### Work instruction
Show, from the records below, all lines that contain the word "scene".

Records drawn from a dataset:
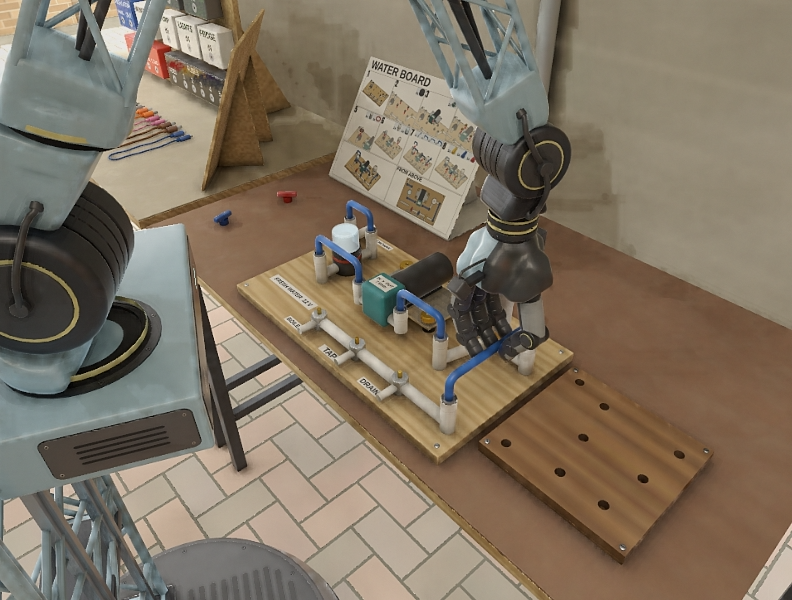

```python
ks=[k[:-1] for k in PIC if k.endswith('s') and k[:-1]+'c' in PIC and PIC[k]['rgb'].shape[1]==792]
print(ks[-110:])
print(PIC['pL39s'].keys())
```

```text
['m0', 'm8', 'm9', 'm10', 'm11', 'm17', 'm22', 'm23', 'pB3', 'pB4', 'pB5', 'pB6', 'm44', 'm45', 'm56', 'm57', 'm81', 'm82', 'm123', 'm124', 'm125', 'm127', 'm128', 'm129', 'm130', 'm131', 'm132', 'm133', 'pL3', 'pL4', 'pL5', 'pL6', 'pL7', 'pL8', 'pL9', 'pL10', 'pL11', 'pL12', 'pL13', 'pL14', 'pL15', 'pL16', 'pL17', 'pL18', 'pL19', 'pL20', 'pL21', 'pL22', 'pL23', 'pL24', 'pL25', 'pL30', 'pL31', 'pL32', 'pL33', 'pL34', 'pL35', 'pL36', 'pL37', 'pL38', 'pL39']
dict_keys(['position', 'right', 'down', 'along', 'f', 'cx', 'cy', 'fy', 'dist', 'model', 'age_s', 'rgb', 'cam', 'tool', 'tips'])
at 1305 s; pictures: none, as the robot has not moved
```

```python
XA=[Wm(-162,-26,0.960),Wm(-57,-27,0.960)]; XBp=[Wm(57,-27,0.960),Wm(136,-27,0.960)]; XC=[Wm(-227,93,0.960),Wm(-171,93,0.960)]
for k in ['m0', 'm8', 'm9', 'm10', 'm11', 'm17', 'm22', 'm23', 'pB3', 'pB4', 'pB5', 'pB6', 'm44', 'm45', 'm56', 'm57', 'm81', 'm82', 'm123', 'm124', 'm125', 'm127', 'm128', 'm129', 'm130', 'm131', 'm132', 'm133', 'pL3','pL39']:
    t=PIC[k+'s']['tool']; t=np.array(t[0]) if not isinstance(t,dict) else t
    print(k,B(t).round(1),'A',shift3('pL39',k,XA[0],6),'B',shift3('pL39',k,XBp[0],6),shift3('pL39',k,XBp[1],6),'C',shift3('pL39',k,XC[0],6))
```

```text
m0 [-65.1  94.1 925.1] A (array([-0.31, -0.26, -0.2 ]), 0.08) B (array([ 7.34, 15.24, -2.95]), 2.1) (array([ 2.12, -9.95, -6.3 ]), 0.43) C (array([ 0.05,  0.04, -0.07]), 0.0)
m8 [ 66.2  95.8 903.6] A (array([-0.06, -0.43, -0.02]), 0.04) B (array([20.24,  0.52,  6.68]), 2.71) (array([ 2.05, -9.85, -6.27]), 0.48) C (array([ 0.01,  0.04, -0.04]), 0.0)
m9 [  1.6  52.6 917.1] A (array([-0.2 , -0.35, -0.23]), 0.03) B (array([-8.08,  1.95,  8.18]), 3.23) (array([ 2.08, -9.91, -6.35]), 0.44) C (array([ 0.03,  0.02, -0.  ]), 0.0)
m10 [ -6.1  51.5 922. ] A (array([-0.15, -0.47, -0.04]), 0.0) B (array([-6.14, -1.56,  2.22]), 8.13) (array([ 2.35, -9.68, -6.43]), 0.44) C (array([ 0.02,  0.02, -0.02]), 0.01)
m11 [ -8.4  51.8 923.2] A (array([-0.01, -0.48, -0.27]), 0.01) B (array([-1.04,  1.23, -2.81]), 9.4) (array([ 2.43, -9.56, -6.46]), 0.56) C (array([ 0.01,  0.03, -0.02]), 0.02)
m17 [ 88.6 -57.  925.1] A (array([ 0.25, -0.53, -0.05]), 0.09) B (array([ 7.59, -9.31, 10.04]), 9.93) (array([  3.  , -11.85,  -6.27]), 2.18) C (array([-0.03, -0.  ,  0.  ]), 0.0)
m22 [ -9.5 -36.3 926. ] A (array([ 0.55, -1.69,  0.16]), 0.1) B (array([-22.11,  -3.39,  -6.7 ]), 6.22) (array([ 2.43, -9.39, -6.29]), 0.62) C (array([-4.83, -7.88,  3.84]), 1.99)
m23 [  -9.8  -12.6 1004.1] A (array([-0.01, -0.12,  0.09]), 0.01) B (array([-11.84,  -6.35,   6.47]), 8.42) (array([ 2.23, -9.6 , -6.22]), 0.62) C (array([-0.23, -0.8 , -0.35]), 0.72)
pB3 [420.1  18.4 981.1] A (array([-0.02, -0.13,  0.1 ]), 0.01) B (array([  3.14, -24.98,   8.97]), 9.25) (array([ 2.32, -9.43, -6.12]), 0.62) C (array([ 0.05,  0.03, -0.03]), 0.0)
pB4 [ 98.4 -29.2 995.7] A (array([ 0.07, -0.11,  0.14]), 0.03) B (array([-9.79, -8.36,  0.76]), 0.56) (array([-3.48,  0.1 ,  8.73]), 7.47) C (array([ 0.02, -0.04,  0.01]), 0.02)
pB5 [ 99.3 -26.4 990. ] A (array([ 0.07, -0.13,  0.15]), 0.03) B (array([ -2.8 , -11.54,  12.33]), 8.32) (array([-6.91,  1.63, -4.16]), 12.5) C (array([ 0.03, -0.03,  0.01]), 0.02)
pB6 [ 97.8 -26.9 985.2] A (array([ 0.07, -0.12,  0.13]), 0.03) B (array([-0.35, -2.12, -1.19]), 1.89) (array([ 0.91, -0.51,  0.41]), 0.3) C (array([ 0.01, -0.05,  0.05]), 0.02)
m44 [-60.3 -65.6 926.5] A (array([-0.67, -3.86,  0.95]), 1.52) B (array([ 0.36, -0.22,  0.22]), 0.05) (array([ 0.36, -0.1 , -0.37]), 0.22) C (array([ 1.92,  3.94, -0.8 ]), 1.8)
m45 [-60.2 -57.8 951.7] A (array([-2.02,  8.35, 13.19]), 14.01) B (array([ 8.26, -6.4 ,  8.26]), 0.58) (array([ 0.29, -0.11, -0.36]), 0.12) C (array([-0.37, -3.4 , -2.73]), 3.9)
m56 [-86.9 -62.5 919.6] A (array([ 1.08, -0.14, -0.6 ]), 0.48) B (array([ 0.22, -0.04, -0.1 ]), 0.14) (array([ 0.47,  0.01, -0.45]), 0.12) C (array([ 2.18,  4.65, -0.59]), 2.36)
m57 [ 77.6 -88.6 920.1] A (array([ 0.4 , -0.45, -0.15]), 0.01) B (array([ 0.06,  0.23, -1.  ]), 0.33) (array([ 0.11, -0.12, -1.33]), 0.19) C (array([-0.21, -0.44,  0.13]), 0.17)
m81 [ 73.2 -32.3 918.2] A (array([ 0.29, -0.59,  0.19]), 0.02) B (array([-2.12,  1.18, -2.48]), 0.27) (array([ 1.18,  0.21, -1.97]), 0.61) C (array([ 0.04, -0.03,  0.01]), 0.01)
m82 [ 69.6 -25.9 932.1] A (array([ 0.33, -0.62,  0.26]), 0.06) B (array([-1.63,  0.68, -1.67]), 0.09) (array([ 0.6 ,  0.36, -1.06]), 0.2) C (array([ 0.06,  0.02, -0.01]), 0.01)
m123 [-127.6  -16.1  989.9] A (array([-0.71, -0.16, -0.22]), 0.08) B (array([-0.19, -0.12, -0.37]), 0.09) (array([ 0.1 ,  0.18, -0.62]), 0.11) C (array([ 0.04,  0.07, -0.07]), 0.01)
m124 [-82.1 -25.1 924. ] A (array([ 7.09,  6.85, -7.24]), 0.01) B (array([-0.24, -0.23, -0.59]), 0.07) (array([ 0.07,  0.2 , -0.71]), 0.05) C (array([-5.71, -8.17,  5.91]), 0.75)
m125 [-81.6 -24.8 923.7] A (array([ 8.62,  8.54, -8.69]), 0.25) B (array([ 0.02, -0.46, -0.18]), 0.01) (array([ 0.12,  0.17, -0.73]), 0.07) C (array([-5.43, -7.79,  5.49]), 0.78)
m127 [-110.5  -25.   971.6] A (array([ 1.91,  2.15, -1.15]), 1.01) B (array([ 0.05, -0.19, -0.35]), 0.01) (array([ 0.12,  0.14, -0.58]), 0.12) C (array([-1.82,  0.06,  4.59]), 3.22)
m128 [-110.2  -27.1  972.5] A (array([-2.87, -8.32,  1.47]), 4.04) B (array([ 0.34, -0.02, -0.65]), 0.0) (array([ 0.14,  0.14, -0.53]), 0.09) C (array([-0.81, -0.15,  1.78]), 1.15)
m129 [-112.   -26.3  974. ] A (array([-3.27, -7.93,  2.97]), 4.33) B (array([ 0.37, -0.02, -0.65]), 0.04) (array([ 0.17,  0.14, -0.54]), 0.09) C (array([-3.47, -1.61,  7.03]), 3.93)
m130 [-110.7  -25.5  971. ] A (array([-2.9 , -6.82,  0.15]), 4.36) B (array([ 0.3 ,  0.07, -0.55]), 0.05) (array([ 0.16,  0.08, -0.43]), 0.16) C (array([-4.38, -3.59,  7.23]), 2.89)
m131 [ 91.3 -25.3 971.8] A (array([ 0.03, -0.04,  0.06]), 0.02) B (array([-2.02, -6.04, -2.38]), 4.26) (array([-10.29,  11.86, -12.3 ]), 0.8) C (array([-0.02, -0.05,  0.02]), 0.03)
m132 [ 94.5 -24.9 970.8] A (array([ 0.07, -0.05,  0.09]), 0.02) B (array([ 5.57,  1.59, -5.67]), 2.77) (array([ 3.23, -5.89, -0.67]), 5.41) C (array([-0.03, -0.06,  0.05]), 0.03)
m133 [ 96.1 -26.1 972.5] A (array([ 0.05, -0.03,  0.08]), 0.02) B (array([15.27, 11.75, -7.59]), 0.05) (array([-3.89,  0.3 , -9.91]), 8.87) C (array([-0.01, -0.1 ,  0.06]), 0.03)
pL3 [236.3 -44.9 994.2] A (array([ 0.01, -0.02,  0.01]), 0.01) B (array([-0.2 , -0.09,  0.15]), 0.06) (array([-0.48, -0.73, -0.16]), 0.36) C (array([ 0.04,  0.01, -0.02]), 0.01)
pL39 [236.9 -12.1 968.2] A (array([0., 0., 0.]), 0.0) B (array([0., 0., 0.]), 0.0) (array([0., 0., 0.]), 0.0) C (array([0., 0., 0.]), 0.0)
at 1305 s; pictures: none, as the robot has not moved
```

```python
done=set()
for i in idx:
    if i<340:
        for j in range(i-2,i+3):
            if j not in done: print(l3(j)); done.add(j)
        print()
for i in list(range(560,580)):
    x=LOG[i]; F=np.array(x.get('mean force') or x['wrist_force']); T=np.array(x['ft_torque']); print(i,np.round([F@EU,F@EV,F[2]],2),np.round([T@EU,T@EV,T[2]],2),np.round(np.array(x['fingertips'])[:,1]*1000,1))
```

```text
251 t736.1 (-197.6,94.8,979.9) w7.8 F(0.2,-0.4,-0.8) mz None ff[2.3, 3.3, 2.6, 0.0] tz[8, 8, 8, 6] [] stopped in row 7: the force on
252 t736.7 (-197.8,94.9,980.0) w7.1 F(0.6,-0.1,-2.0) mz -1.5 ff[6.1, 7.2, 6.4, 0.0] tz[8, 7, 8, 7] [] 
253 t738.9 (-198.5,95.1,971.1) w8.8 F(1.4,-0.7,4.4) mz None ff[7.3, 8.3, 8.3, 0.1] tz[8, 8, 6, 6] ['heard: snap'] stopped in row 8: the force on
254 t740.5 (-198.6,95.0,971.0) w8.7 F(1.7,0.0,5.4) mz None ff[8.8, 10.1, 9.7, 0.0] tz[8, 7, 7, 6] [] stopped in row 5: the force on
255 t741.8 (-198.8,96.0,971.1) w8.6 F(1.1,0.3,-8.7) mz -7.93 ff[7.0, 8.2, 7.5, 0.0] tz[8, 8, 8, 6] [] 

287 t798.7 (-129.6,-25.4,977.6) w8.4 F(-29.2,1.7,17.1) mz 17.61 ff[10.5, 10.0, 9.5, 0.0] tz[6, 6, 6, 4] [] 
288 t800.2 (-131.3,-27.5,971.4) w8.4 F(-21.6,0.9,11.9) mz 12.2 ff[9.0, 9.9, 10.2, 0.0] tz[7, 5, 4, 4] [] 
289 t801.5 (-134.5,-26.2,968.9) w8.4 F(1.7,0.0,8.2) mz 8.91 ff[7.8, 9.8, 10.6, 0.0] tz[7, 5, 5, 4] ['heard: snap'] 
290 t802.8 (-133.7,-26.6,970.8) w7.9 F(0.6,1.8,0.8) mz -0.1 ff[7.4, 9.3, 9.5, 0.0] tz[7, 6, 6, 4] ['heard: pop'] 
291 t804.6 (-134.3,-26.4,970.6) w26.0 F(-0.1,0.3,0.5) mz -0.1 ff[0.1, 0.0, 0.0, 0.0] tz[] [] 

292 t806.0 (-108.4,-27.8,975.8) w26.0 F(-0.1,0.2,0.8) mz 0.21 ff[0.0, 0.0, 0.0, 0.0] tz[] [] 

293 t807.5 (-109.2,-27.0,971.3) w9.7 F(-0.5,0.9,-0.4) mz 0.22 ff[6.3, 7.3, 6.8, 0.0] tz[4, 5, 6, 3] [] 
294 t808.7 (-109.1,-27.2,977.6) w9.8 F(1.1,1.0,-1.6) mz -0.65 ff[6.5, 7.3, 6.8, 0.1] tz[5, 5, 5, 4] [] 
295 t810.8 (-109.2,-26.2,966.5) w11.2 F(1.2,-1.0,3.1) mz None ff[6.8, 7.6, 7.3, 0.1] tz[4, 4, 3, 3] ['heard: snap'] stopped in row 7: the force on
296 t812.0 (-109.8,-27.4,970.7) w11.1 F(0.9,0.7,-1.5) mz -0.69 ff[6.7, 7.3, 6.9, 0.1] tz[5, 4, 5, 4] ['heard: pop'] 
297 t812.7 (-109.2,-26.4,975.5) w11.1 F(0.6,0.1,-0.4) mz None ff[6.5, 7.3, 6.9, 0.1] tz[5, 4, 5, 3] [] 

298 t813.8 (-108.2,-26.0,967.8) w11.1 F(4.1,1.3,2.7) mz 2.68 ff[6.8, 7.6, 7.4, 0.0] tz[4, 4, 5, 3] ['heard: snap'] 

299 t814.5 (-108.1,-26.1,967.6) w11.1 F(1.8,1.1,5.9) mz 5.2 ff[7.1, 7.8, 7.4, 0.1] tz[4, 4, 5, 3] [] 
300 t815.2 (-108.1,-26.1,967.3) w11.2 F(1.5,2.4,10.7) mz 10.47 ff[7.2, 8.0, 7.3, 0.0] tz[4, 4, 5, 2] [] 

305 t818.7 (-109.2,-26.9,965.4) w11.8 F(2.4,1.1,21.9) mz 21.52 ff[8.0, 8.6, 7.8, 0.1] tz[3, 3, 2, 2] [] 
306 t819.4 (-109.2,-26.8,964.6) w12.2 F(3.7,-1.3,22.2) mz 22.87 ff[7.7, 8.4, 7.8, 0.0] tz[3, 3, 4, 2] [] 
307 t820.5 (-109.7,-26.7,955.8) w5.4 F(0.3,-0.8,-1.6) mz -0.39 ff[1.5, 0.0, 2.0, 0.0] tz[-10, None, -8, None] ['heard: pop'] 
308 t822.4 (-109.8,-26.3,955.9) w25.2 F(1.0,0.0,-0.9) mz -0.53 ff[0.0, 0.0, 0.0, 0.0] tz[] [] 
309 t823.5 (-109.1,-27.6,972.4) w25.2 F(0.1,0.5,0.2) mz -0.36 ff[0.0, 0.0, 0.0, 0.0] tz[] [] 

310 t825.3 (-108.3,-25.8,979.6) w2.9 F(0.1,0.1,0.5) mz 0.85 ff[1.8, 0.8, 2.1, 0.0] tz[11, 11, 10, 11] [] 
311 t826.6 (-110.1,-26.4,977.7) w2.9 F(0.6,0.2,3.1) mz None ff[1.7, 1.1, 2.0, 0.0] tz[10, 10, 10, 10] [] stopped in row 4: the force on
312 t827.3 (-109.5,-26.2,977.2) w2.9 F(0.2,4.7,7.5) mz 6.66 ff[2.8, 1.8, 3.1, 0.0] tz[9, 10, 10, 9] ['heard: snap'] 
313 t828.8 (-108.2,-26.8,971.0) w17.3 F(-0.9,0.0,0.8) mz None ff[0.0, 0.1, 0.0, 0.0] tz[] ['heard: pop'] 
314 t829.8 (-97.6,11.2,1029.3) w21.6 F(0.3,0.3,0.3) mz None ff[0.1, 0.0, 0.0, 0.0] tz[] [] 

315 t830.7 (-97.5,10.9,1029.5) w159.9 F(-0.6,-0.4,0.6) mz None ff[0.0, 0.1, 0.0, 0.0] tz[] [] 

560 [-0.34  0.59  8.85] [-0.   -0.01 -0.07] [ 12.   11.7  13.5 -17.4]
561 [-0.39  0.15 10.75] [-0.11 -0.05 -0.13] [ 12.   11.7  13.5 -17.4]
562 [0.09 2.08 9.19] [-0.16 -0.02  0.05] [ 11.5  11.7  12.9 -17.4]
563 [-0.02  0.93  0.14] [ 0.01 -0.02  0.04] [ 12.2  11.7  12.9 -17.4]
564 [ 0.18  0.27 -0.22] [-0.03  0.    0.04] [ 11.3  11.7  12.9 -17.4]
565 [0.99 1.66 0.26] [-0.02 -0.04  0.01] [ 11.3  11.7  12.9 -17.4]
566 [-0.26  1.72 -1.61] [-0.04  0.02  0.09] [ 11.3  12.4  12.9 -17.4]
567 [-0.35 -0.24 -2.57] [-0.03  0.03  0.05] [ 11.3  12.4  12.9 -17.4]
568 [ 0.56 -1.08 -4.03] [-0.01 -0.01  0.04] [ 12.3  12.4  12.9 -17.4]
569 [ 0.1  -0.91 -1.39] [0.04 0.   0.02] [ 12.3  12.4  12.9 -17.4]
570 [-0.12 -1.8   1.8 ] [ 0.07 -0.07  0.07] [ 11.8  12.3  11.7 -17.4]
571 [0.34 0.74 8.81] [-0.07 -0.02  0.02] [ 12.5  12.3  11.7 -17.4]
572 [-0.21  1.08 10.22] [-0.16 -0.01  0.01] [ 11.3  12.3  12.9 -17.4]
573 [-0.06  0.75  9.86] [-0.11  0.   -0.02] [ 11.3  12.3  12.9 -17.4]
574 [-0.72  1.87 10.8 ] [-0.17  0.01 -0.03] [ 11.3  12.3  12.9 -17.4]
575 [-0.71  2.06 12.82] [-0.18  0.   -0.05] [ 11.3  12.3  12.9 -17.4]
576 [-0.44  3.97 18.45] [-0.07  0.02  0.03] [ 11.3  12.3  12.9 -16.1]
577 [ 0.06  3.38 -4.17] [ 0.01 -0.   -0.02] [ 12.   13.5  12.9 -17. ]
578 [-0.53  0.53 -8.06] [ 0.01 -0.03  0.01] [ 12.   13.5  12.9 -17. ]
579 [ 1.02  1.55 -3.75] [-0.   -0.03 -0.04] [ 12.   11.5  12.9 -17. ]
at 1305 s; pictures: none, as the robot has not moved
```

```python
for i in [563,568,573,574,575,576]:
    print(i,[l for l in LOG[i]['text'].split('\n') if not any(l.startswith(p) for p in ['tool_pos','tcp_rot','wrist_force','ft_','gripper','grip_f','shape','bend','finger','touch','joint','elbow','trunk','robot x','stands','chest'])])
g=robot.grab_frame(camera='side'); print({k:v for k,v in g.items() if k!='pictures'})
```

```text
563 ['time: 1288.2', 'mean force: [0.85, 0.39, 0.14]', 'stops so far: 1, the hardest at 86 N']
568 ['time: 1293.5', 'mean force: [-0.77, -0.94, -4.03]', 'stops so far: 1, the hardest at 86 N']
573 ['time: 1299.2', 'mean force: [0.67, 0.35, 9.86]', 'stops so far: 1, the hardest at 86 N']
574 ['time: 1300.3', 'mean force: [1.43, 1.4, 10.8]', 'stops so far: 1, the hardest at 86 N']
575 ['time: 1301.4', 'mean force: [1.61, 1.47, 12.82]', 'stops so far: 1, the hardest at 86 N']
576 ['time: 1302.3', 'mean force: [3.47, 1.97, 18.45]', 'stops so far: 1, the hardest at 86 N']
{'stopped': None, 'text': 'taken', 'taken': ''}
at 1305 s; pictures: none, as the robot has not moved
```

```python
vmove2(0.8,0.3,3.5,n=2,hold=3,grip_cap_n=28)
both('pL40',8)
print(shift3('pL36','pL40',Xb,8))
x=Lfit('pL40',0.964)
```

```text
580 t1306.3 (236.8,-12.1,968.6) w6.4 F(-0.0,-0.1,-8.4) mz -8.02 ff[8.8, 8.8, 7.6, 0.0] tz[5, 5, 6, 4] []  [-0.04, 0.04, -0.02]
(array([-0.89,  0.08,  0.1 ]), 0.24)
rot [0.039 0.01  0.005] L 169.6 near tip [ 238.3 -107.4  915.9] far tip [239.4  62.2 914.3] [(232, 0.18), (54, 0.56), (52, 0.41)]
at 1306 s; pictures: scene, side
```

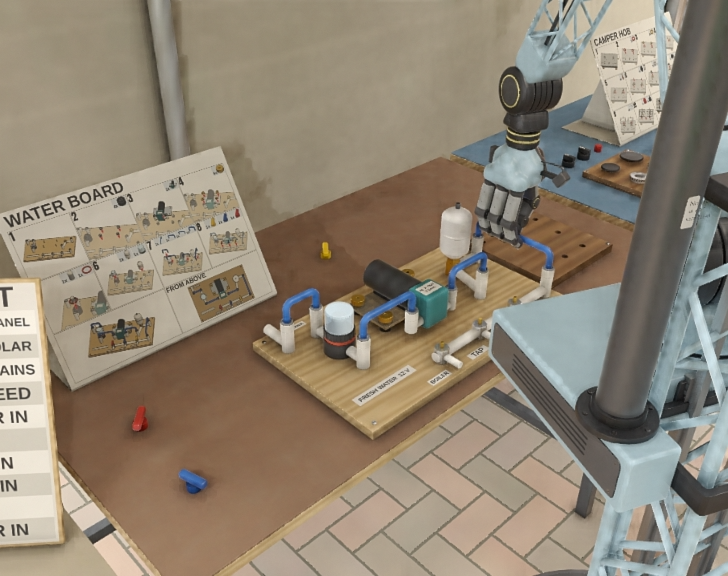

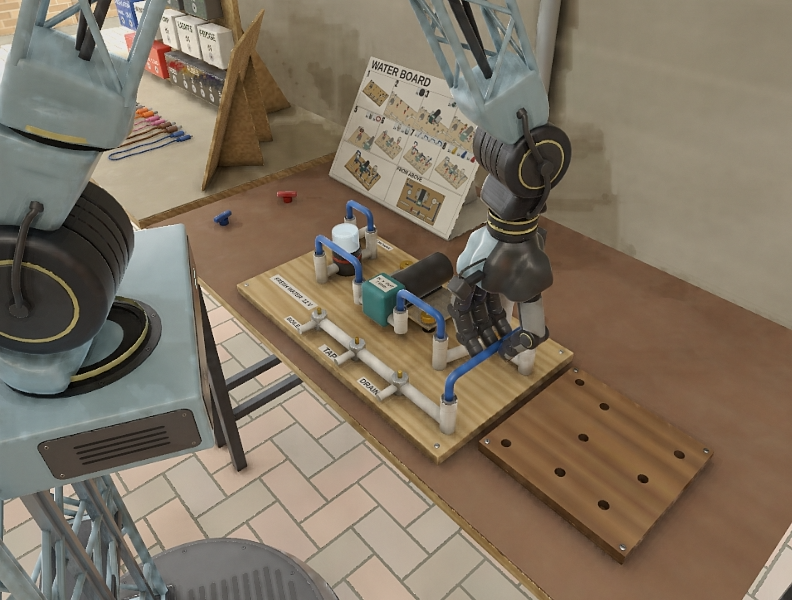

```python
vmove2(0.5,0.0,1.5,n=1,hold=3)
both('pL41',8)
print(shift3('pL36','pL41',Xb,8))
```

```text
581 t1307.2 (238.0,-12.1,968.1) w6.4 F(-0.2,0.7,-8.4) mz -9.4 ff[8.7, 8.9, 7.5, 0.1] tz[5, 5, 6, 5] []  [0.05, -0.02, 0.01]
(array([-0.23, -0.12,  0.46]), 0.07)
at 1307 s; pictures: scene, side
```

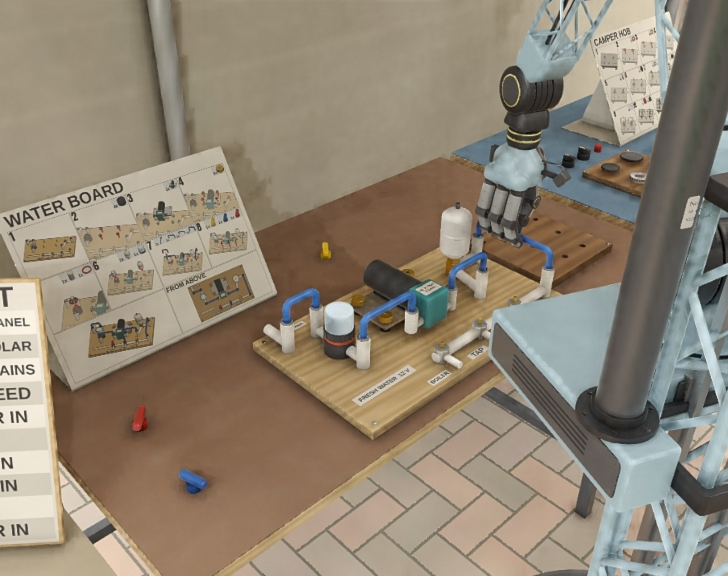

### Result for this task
at 1306 s; pictures: scene, side
at 1307 s; pictures: scene, side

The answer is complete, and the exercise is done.